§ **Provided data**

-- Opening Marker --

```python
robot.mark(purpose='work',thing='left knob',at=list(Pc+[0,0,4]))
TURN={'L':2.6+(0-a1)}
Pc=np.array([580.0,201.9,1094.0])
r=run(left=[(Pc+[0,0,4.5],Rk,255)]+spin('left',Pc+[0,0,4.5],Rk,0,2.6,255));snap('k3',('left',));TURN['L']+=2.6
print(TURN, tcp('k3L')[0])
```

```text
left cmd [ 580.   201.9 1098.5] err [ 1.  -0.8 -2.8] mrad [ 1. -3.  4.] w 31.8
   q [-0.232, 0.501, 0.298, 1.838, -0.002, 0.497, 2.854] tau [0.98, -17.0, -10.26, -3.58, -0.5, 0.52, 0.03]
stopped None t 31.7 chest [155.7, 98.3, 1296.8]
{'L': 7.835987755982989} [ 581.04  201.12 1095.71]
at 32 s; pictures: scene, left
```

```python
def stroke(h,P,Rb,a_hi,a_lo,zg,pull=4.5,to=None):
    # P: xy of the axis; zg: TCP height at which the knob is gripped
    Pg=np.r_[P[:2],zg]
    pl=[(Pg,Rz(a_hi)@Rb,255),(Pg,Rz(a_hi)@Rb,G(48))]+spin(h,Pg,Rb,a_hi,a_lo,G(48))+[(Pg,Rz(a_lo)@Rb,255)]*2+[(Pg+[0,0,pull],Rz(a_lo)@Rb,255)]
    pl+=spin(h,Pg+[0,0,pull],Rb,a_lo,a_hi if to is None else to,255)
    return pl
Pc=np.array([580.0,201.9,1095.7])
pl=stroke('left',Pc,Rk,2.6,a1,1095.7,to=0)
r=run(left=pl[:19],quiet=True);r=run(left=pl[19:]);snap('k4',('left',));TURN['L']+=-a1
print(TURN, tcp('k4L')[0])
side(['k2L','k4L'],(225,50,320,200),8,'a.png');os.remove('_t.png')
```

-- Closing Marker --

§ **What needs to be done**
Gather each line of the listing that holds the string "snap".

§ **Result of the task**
r=run(left=[(Pc+[0,0,4.5],Rk,255)]+spin('left',Pc+[0,0,4.5],Rk,0,2.6,255));snap('k3',('left',));TURN['L']+=2.6
r=run(left=pl[:19],quiet=True);r=run(left=pl[19:]);snap('k4',('left',));TURN['L']+=-a1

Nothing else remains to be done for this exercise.